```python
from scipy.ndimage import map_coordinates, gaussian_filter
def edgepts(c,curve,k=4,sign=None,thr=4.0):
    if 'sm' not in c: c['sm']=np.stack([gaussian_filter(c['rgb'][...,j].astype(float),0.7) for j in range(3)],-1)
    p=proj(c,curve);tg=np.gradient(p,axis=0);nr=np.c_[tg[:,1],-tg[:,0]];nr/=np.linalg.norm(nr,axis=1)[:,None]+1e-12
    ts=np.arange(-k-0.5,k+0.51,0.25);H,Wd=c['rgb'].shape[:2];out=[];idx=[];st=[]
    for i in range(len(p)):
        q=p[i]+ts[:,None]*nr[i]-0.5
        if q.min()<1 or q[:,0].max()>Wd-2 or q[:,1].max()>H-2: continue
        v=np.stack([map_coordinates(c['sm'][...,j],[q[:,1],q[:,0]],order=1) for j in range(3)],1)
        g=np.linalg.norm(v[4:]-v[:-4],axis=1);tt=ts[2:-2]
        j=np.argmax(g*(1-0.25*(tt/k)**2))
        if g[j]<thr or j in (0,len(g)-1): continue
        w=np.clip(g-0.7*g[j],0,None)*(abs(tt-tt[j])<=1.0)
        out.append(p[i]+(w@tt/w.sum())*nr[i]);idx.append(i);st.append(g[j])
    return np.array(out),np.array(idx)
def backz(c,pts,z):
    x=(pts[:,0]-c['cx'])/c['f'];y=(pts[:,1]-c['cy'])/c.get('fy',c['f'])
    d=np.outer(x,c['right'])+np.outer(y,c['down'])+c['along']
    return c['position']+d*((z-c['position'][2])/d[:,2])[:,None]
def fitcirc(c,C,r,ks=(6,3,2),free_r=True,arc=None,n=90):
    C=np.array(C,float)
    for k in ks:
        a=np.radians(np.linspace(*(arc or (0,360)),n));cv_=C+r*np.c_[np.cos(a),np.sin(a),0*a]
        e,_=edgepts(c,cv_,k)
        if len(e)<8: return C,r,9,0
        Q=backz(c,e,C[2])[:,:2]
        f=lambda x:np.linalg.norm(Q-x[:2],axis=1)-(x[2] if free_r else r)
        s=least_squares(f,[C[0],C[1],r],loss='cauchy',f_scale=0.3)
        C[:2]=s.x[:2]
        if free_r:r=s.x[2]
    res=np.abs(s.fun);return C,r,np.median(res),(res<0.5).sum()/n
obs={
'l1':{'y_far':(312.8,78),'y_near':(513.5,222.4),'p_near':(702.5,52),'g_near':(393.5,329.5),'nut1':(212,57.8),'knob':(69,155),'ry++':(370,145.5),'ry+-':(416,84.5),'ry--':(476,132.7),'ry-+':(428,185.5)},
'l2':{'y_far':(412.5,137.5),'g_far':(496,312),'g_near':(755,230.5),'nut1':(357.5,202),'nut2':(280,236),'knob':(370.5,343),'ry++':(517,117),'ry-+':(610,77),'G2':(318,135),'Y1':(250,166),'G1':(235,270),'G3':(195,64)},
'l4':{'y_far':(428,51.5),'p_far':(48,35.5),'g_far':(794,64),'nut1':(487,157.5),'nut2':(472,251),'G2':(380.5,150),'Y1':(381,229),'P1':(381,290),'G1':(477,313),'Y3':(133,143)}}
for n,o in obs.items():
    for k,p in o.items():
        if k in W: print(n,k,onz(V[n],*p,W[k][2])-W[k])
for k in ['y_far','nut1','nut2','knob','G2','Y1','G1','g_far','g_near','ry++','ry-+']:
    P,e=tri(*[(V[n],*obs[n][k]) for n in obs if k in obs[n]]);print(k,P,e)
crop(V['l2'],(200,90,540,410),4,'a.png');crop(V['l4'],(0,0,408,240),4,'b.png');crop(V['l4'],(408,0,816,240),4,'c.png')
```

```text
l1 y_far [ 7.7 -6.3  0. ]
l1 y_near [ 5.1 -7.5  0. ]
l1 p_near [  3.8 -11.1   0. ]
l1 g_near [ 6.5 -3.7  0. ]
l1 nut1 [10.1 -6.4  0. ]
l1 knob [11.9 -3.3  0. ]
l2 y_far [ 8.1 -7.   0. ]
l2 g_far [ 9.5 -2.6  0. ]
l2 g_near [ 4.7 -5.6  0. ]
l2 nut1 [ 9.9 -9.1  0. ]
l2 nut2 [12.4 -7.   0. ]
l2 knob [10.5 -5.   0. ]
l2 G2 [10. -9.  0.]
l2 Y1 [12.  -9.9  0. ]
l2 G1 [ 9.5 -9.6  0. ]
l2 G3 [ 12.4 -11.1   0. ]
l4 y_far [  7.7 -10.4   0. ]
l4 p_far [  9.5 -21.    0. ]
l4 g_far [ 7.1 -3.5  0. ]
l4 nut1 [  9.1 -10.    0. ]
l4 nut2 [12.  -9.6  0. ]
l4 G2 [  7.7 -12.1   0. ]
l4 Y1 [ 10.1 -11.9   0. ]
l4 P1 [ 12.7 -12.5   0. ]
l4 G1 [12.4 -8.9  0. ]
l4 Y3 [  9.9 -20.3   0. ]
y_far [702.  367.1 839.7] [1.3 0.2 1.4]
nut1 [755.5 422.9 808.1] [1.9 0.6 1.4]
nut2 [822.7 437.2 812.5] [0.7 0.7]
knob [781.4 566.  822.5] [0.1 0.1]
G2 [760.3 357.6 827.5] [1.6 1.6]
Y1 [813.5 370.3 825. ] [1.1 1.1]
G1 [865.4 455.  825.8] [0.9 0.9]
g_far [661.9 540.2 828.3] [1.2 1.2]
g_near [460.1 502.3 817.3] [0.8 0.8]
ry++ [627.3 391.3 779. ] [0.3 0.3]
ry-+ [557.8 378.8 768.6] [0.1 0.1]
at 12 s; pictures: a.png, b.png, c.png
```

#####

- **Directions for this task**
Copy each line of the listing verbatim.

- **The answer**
```python
from scipy.ndimage import map_coordinates, gaussian_filter
def edgepts(c,curve,k=4,sign=None,thr=4.0):
    if 'sm' not in c: c['sm']=np.stack([gaussian_filter(c['rgb'][...,j].astype(float),0.7) for j in range(3)],-1)
    p=proj(c,curve);tg=np.gradient(p,axis=0);nr=np.c_[tg[:,1],-tg[:,0]];nr/=np.linalg.norm(nr,axis=1)[:,None]+1e-12
    ts=np.arange(-k-0.5,k+0.51,0.25);H,Wd=c['rgb'].shape[:2];out=[];idx=[];st=[]
    for i in range(len(p)):
        q=p[i]+ts[:,None]*nr[i]-0.5
        if q.min()<1 or q[:,0].max()>Wd-2 or q[:,1].max()>H-2: continue
        v=np.stack([map_coordinates(c['sm'][...,j],[q[:,1],q[:,0]],order=1) for j in range(3)],1)
        g=np.linalg.norm(v[4:]-v[:-4],axis=1);tt=ts[2:-2]
        j=np.argmax(g*(1-0.25*(tt/k)**2))
        if g[j]<thr or j in (0,len(g)-1): continue
        w=np.clip(g-0.7*g[j],0,None)*(abs(tt-tt[j])<=1.0)
        out.append(p[i]+(w@tt/w.sum())*nr[i]);idx.append(i);st.append(g[j])
    return np.array(out),np.array(idx)
def backz(c,pts,z):
    x=(pts[:,0]-c['cx'])/c['f'];y=(pts[:,1]-c['cy'])/c.get('fy',c['f'])
    d=np.outer(x,c['right'])+np.outer(y,c['down'])+c['along']
    return c['position']+d*((z-c['position'][2])/d[:,2])[:,None]
def fitcirc(c,C,r,ks=(6,3,2),free_r=True,arc=None,n=90):
    C=np.array(C,float)
    for k in ks:
        a=np.radians(np.linspace(*(arc or (0,360)),n));cv_=C+r*np.c_[np.cos(a),np.sin(a),0*a]
        e,_=edgepts(c,cv_,k)
        if len(e)<8: return C,r,9,0
        Q=backz(c,e,C[2])[:,:2]
        f=lambda x:np.linalg.norm(Q-x[:2],axis=1)-(x[2] if free_r else r)
        s=least_squares(f,[C[0],C[1],r],loss='cauchy',f_scale=0.3)
        C[:2]=s.x[:2]
        if free_r:r=s.x[2]
    res=np.abs(s.fun);return C,r,np.median(res),(res<0.5).sum()/n
obs={
'l1':{'y_far':(312.8,78),'y_near':(513.5,222.4),'p_near':(702.5,52),'g_near':(393.5,329.5),'nut1':(212,57.8),'knob':(69,155),'ry++':(370,145.5),'ry+-':(416,84.5),'ry--':(476,132.7),'ry-+':(428,185.5)},
'l2':{'y_far':(412.5,137.5),'g_far':(496,312),'g_near':(755,230.5),'nut1':(357.5,202),'nut2':(280,236),'knob':(370.5,343),'ry++':(517,117),'ry-+':(610,77),'G2':(318,135),'Y1':(250,166),'G1':(235,270),'G3':(195,64)},
'l4':{'y_far':(428,51.5),'p_far':(48,35.5),'g_far':(794,64),'nut1':(487,157.5),'nut2':(472,251),'G2':(380.5,150),'Y1':(381,229),'P1':(381,290),'G1':(477,313),'Y3':(133,143)}}
for n,o in obs.items():
    for k,p in o.items():
        if k in W: print(n,k,onz(V[n],*p,W[k][2])-W[k])
for k in ['y_far','nut1','nut2','knob','G2','Y1','G1','g_far','g_near','ry++','ry-+']:
    P,e=tri(*[(V[n],*obs[n][k]) for n in obs if k in obs[n]]);print(k,P,e)
crop(V['l2'],(200,90,540,410),4,'a.png');crop(V['l4'],(0,0,408,240),4,'b.png');crop(V['l4'],(408,0,816,240),4,'c.png')
```

```text
l1 y_far [ 7.7 -6.3  0. ]
l1 y_near [ 5.1 -7.5  0. ]
l1 p_near [  3.8 -11.1   0. ]
l1 g_near [ 6.5 -3.7  0. ]
l1 nut1 [10.1 -6.4  0. ]
l1 knob [11.9 -3.3  0. ]
l2 y_far [ 8.1 -7.   0. ]
l2 g_far [ 9.5 -2.6  0. ]
l2 g_near [ 4.7 -5.6  0. ]
l2 nut1 [ 9.9 -9.1  0. ]
l2 nut2 [12.4 -7.   0. ]
l2 knob [10.5 -5.   0. ]
l2 G2 [10. -9.  0.]
l2 Y1 [12.  -9.9  0. ]
l2 G1 [ 9.5 -9.6  0. ]
l2 G3 [ 12.4 -11.1   0. ]
l4 y_far [  7.7 -10.4   0. ]
l4 p_far [  9.5 -21.    0. ]
l4 g_far [ 7.1 -3.5  0. ]
l4 nut1 [  9.1 -10.    0. ]
l4 nut2 [12.  -9.6  0. ]
l4 G2 [  7.7 -12.1   0. ]
l4 Y1 [ 10.1 -11.9   0. ]
l4 P1 [ 12.7 -12.5   0. ]
l4 G1 [12.4 -8.9  0. ]
l4 Y3 [  9.9 -20.3   0. ]
y_far [702.  367.1 839.7] [1.3 0.2 1.4]
nut1 [755.5 422.9 808.1] [1.9 0.6 1.4]
nut2 [822.7 437.2 812.5] [0.7 0.7]
knob [781.4 566.  822.5] [0.1 0.1]
G2 [760.3 357.6 827.5] [1.6 1.6]
Y1 [813.5 370.3 825. ] [1.1 1.1]
G1 [865.4 455.  825.8] [0.9 0.9]
g_far [661.9 540.2 828.3] [1.2 1.2]
g_near [460.1 502.3 817.3] [0.8 0.8]
ry++ [627.3 391.3 779. ] [0.3 0.3]
ry-+ [557.8 378.8 768.6] [0.1 0.1]
at 12 s; pictures: a.png, b.png, c.png
```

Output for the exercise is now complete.